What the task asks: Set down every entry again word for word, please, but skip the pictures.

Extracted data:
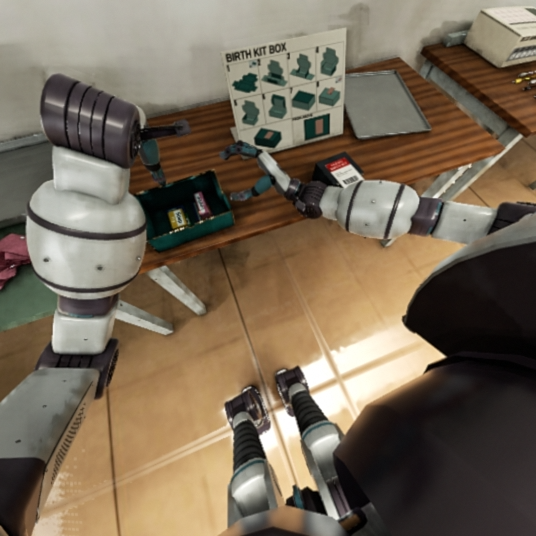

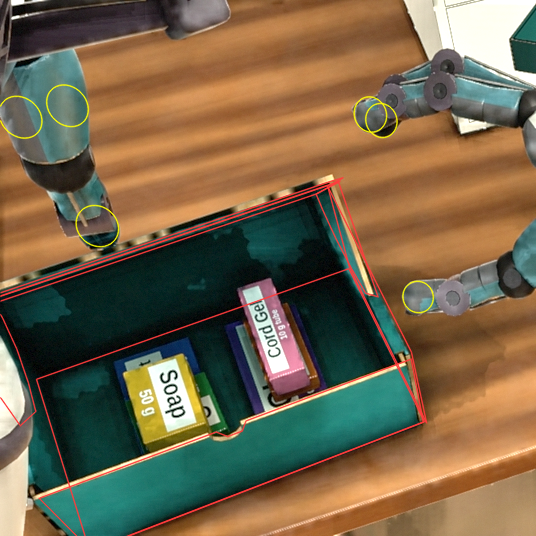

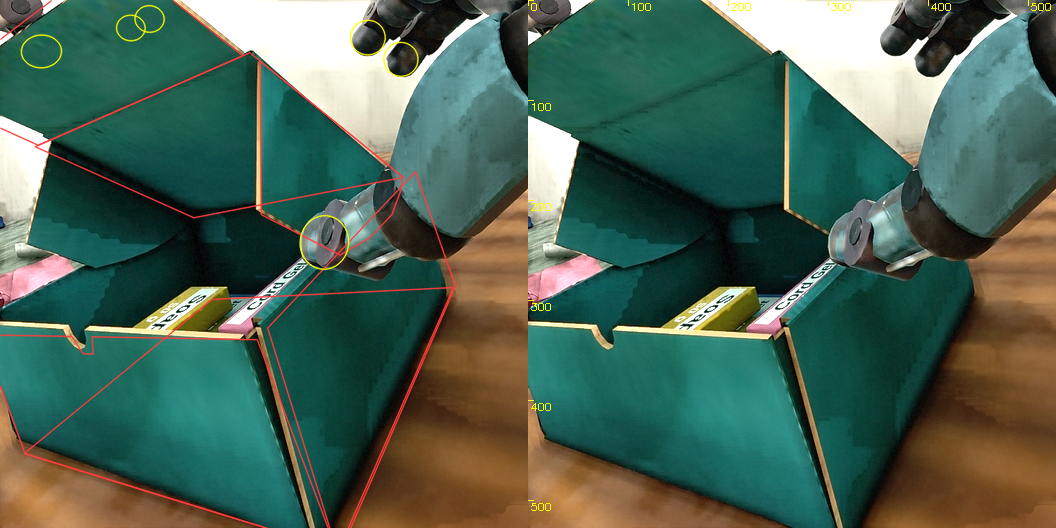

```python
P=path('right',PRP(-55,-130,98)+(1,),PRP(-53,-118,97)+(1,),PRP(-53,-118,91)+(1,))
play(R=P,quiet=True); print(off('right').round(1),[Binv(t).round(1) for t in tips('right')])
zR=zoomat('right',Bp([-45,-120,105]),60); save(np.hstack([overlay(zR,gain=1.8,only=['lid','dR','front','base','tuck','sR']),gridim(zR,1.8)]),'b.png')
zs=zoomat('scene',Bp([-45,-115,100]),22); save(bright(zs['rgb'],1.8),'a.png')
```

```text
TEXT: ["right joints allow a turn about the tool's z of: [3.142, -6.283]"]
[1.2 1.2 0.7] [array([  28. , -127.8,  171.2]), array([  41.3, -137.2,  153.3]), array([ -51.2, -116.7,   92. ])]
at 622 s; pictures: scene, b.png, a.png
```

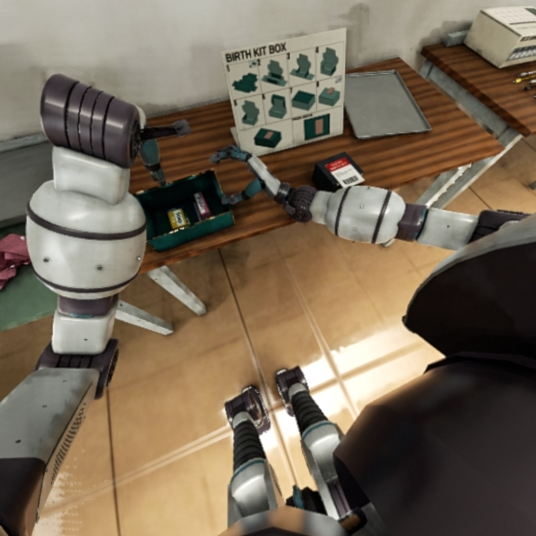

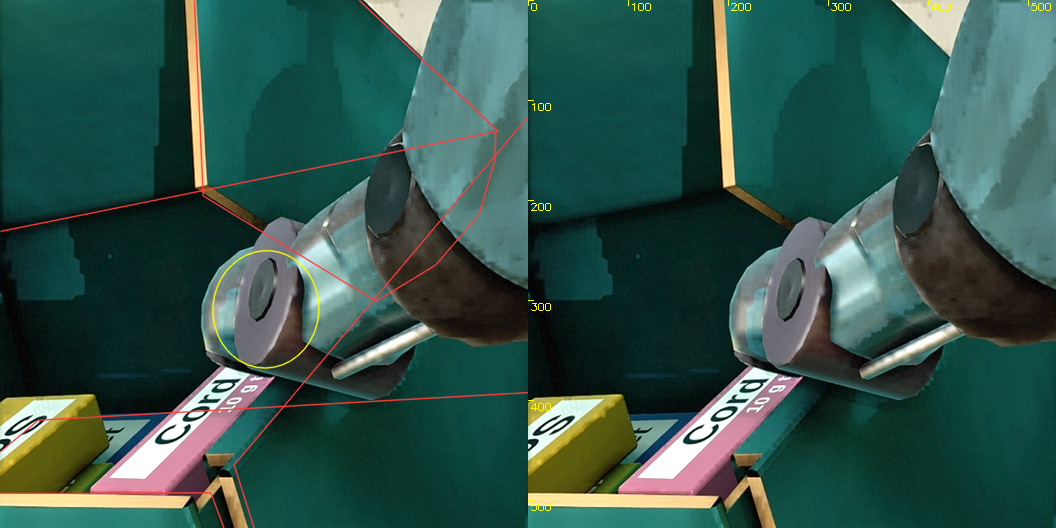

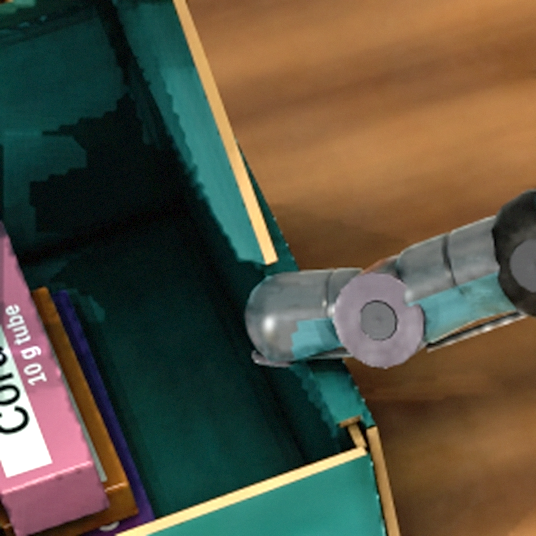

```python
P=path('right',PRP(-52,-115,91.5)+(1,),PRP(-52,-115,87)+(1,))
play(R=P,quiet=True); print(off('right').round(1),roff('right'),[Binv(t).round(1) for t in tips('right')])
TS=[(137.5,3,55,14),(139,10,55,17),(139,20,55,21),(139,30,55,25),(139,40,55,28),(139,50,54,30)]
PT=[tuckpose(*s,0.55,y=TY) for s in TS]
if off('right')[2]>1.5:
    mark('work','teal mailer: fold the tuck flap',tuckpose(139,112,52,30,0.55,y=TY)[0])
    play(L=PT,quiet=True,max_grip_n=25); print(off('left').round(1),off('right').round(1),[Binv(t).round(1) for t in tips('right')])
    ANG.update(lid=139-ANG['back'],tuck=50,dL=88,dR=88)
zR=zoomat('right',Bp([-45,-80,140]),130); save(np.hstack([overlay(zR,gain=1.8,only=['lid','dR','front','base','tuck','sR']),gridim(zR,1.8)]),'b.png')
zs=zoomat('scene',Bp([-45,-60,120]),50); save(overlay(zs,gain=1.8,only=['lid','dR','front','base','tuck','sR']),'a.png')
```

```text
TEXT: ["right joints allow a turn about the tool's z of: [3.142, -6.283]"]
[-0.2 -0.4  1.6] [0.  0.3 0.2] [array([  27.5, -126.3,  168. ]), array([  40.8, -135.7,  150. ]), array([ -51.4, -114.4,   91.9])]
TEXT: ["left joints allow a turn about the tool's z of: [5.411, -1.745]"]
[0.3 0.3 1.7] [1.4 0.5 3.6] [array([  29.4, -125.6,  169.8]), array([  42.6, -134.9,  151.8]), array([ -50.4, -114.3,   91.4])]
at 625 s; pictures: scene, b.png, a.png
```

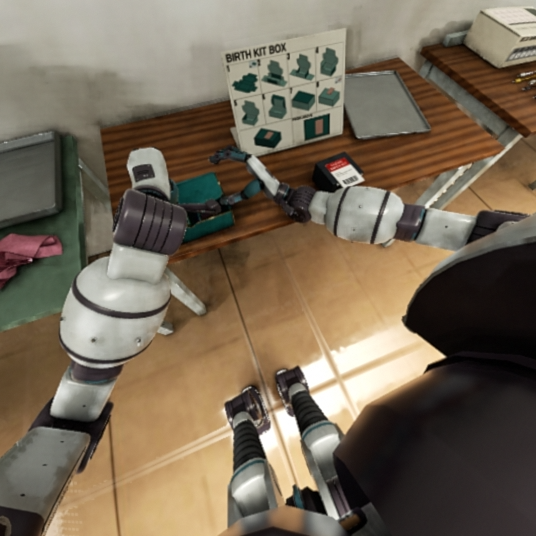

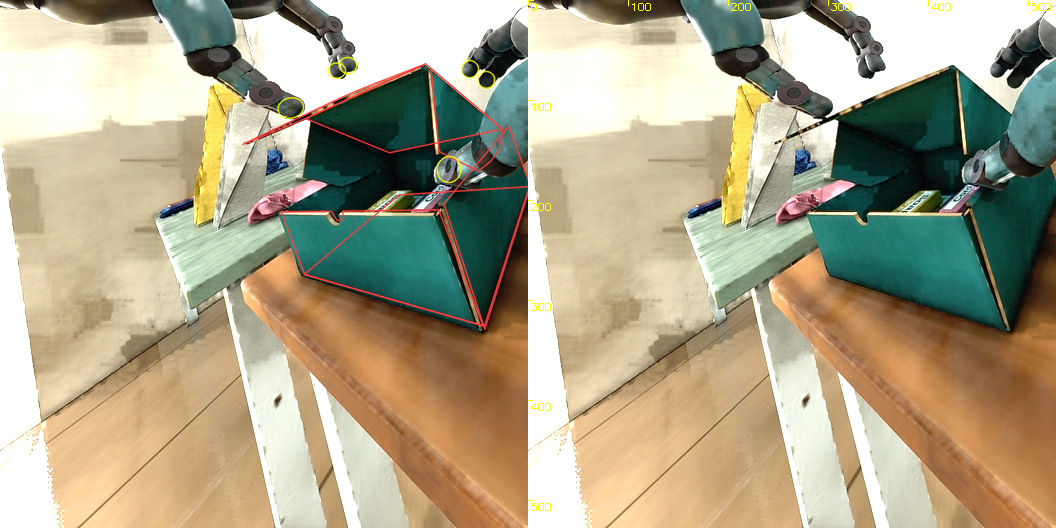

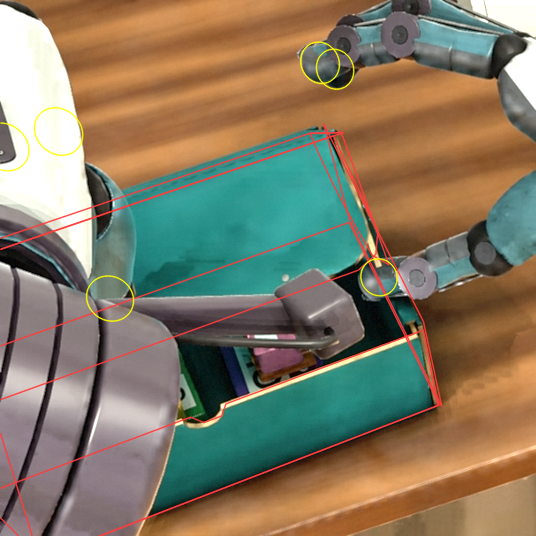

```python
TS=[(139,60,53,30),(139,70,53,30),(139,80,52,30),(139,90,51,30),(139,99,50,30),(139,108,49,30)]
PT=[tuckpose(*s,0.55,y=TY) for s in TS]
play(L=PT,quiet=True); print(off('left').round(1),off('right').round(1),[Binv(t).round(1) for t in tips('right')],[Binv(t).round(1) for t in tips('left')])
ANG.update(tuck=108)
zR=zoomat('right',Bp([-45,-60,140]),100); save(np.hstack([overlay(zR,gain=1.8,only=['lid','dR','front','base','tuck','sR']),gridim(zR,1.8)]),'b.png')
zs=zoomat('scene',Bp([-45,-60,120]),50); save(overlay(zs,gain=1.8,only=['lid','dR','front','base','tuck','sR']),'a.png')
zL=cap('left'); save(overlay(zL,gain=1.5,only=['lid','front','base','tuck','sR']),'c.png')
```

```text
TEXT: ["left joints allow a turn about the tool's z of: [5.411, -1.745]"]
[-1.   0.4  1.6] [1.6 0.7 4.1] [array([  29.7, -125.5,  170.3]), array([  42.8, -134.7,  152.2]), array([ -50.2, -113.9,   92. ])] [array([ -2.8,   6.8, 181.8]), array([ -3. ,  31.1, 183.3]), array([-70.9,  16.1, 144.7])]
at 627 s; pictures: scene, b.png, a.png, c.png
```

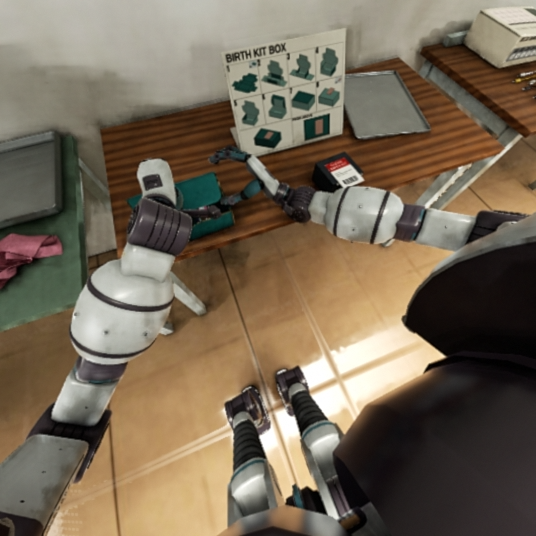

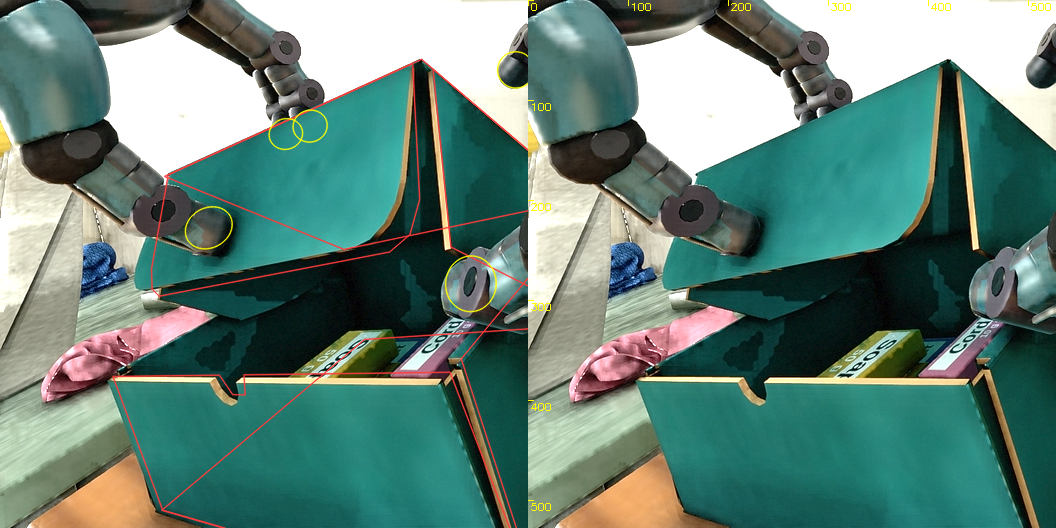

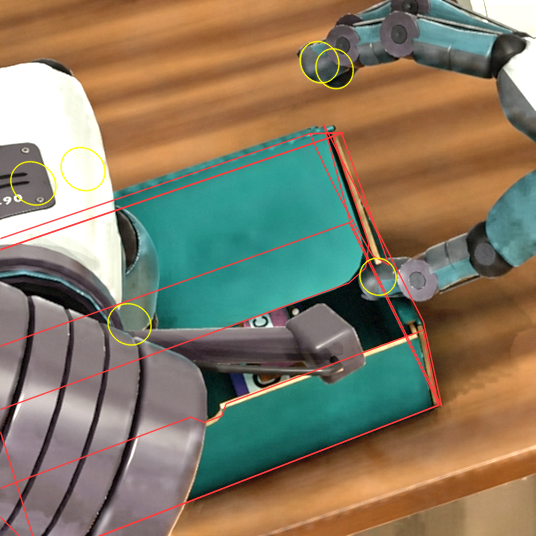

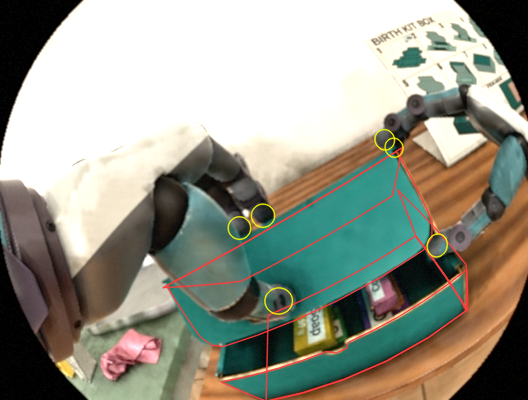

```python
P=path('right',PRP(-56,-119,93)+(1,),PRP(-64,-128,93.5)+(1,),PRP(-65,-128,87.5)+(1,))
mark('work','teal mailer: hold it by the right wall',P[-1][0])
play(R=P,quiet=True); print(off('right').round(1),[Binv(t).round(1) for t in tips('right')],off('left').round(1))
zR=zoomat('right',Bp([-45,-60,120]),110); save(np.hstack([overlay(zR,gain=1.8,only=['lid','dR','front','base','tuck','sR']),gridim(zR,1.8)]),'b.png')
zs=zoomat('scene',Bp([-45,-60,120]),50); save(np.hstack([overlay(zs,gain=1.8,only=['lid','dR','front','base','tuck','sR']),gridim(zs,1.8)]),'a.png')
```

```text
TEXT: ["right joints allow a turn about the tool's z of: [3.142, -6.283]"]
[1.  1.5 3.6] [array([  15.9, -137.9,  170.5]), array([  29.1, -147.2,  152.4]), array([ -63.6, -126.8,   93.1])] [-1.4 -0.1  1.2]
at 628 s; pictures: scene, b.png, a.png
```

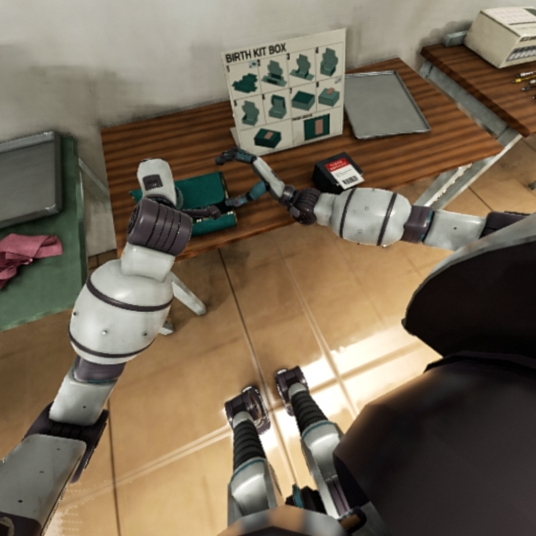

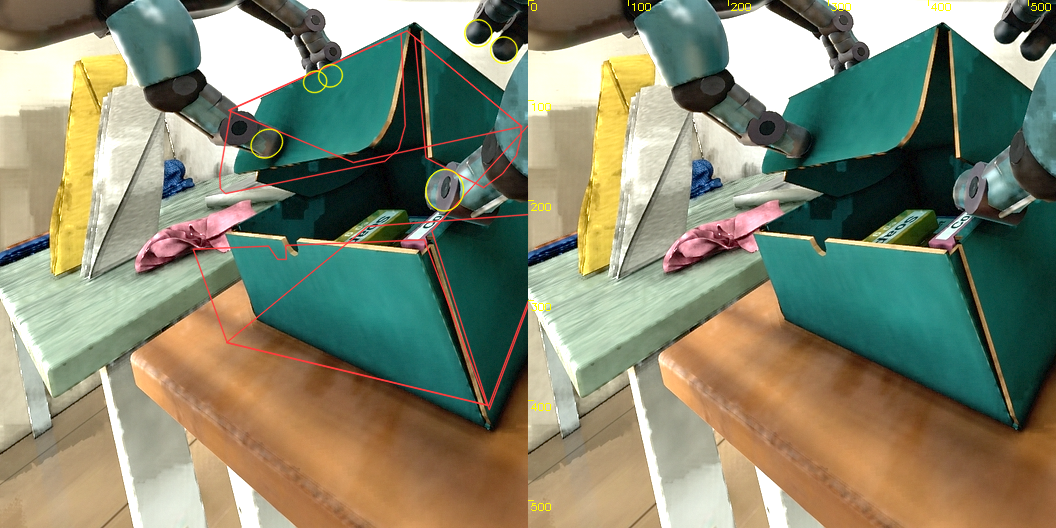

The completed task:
```python
P=path('right',PRP(-55,-130,98)+(1,),PRP(-53,-118,97)+(1,),PRP(-53,-118,91)+(1,))
play(R=P,quiet=True); print(off('right').round(1),[Binv(t).round(1) for t in tips('right')])
zR=zoomat('right',Bp([-45,-120,105]),60); save(np.hstack([overlay(zR,gain=1.8,only=['lid','dR','front','base','tuck','sR']),gridim(zR,1.8)]),'b.png')
zs=zoomat('scene',Bp([-45,-115,100]),22); save(bright(zs['rgb'],1.8),'a.png')
```

```text
TEXT: ["right joints allow a turn about the tool's z of: [3.142, -6.283]"]
[1.2 1.2 0.7] [array([  28. , -127.8,  171.2]), array([  41.3, -137.2,  153.3]), array([ -51.2, -116.7,   92. ])]
at 622 s; pictures: scene, b.png, a.png
```




```python
P=path('right',PRP(-52,-115,91.5)+(1,),PRP(-52,-115,87)+(1,))
play(R=P,quiet=True); print(off('right').round(1),roff('right'),[Binv(t).round(1) for t in tips('right')])
TS=[(137.5,3,55,14),(139,10,55,17),(139,20,55,21),(139,30,55,25),(139,40,55,28),(139,50,54,30)]
PT=[tuckpose(*s,0.55,y=TY) for s in TS]
if off('right')[2]>1.5:
    mark('work','teal mailer: fold the tuck flap',tuckpose(139,112,52,30,0.55,y=TY)[0])
    play(L=PT,quiet=True,max_grip_n=25); print(off('left').round(1),off('right').round(1),[Binv(t).round(1) for t in tips('right')])
    ANG.update(lid=139-ANG['back'],tuck=50,dL=88,dR=88)
zR=zoomat('right',Bp([-45,-80,140]),130); save(np.hstack([overlay(zR,gain=1.8,only=['lid','dR','front','base','tuck','sR']),gridim(zR,1.8)]),'b.png')
zs=zoomat('scene',Bp([-45,-60,120]),50); save(overlay(zs,gain=1.8,only=['lid','dR','front','base','tuck','sR']),'a.png')
```

```text
TEXT: ["right joints allow a turn about the tool's z of: [3.142, -6.283]"]
[-0.2 -0.4  1.6] [0.  0.3 0.2] [array([  27.5, -126.3,  168. ]), array([  40.8, -135.7,  150. ]), array([ -51.4, -114.4,   91.9])]
TEXT: ["left joints allow a turn about the tool's z of: [5.411, -1.745]"]
[0.3 0.3 1.7] [1.4 0.5 3.6] [array([  29.4, -125.6,  169.8]), array([  42.6, -134.9,  151.8]), array([ -50.4, -114.3,   91.4])]
at 625 s; pictures: scene, b.png, a.png
```




```python
TS=[(139,60,53,30),(139,70,53,30),(139,80,52,30),(139,90,51,30),(139,99,50,30),(139,108,49,30)]
PT=[tuckpose(*s,0.55,y=TY) for s in TS]
play(L=PT,quiet=True); print(off('left').round(1),off('right').round(1),[Binv(t).round(1) for t in tips('right')],[Binv(t).round(1) for t in tips('left')])
ANG.update(tuck=108)
zR=zoomat('right',Bp([-45,-60,140]),100); save(np.hstack([overlay(zR,gain=1.8,only=['lid','dR','front','base','tuck','sR']),gridim(zR,1.8)]),'b.png')
zs=zoomat('scene',Bp([-45,-60,120]),50); save(overlay(zs,gain=1.8,only=['lid','dR','front','base','tuck','sR']),'a.png')
zL=cap('left'); save(overlay(zL,gain=1.5,only=['lid','front','base','tuck','sR']),'c.png')
```

```text
TEXT: ["left joints allow a turn about the tool's z of: [5.411, -1.745]"]
[-1.   0.4  1.6] [1.6 0.7 4.1] [array([  29.7, -125.5,  170.3]), array([  42.8, -134.7,  152.2]), array([ -50.2, -113.9,   92. ])] [array([ -2.8,   6.8, 181.8]), array([ -3. ,  31.1, 183.3]), array([-70.9,  16.1, 144.7])]
at 627 s; pictures: scene, b.png, a.png, c.png
```





```python
P=path('right',PRP(-56,-119,93)+(1,),PRP(-64,-128,93.5)+(1,),PRP(-65,-128,87.5)+(1,))
mark('work','teal mailer: hold it by the right wall',P[-1][0])
play(R=P,quiet=True); print(off('right').round(1),[Binv(t).round(1) for t in tips('right')],off('left').round(1))
zR=zoomat('right',Bp([-45,-60,120]),110); save(np.hstack([overlay(zR,gain=1.8,only=['lid','dR','front','base','tuck','sR']),gridim(zR,1.8)]),'b.png')
zs=zoomat('scene',Bp([-45,-60,120]),50); save(np.hstack([overlay(zs,gain=1.8,only=['lid','dR','front','base','tuck','sR']),gridim(zs,1.8)]),'a.png')
```

```text
TEXT: ["right joints allow a turn about the tool's z of: [3.142, -6.283]"]
[1.  1.5 3.6] [array([  15.9, -137.9,  170.5]), array([  29.1, -147.2,  152.4]), array([ -63.6, -126.8,   93.1])] [-1.4 -0.1  1.2]
at 628 s; pictures: scene, b.png, a.png
```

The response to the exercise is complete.